My throat felt dry, but I forced the words out.
“There is a woman under our bed.”
He did not react the way a confused husband should.
He did not laugh.
He did not ask what I meant.
Instead, he sighed softly, as if I had mentioned something minor and inconvenient.
“I told you not to look,” he replied.
The air suddenly felt heavier, thicker, harder to breathe.
“She looks exactly like me,” I whispered, my voice breaking. “She is pregnant.”
Obinna glanced briefly at Musa, who nodded once and returned to his bench like a machine completing an instruction.
Obinna turned back to me and reached for my bag gently.
“You are shaking,” he said. “Come inside.

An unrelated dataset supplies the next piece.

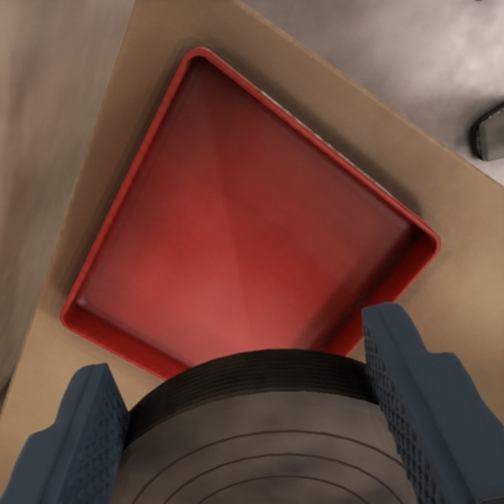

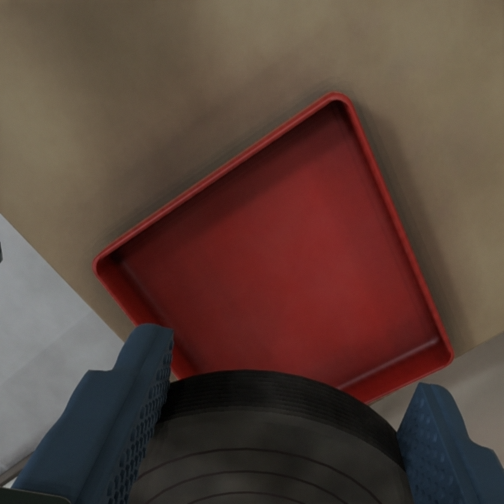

Let us talk properly.”
I stepped backward.
“I am not going back into that room.”
His expression changed slightly, not into rage, but into something colder.
“You already went into that room,” he corrected quietly. “You crossed the line.”
A breeze moved across the compound, but it did not cool my skin.
I felt sweat gathering at the base of my neck.
“What is she?” I asked. “Who is she?”
He studied my face carefully, almost clinically, like a doctor examining a patient.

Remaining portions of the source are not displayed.